Espèce de petit trou du cul gommeux ! Chancre d’énarque ! Maître des horloges de nos fesses ! Banquier d’affaires ! Éborgneur de gilets jaunes ! Savateur de Rémy Buisine ! Jupiter de basse-cour ! Bouffeur de cordon-bleu ! Oui, il fallait être à la hauteur de l’histoire pour rendre hommage à celui qui, le 30 mai 1974, trois jours après son élection, annonce qu’il ne recourra plus jamais au délit d’offense au chef de l’État, dont usaient ses prédécesseurs. Merci « grande saucisse de Chamalières », ainsi qu’au lendemain de cette promesse, Libération qualifia Valéry Giscard d’Estaing, entre autres gracieusetés (« Enflé de Chamalières », « Accordéoniste de mes deux », « Vachequiriphile »…). Et puis il fallait bien tresser ce pont d’insultes de l’ex à l’actuel président de la République tant le premier a inspiré le second
C’était une France de costumes jaune moutarde et de moquette caca d’oie sur les murs. Une France dont les bars sentaient l’œuf dur et le tabac froid, une France de formica et de sous-pulls qui grattent, une France moderne, quoi. Car oui, à 43 ans d’écart, Giscard (dit « d’Estaing », puisque ses aïeux obtinrent en 1922 par décret le droit accoler à leur nom la noble particule) et Macron se voulurent l’incarnation d’une présidence jeune et moderne, le premier (élu à 48 ans) se faisant rafler le titre de plus jeune Président par le second (élu à 39 ans) en 2017. À 43 ans d’écart, les deux énarques, ex-ministres des Finances, respectivement sous de Gaulle et Pompidou et sous Hollande, dynamitent les partis : l’un crée la Fédération nationale des républicains indépendants (FNRI) en 1966, l’autre La République en marche (LREM) en 2016. En 1974 et 2017, les deux braquent la présidentielle par surprise. À 43 ans d’écart, les deux se veulent centristes, européens, l’un est l’homme du « oui, mais », l’autre celui du « en même temps ».

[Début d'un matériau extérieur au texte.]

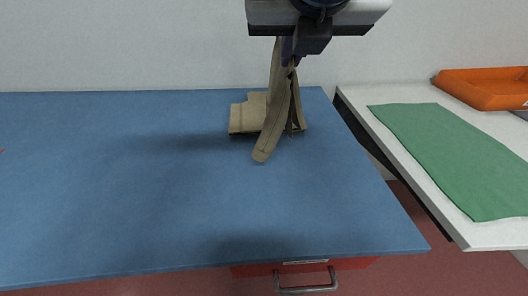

Mais si Giscard mérite qu’on lui offre ainsi un épisode spécial d’In bed (d’autant qu’on n’a plus à craindre de lui, alors qu’une journaliste allemande a porté plainte contre Giscard en mai dernier pour agression sexuelle), c’est aussi qu’il inaugure en 1974 une relation nouvelle à la presse, et souvent dans la même louange médiatique qui salua l’arrivée à l’Élysée de son freluquet d’héritier.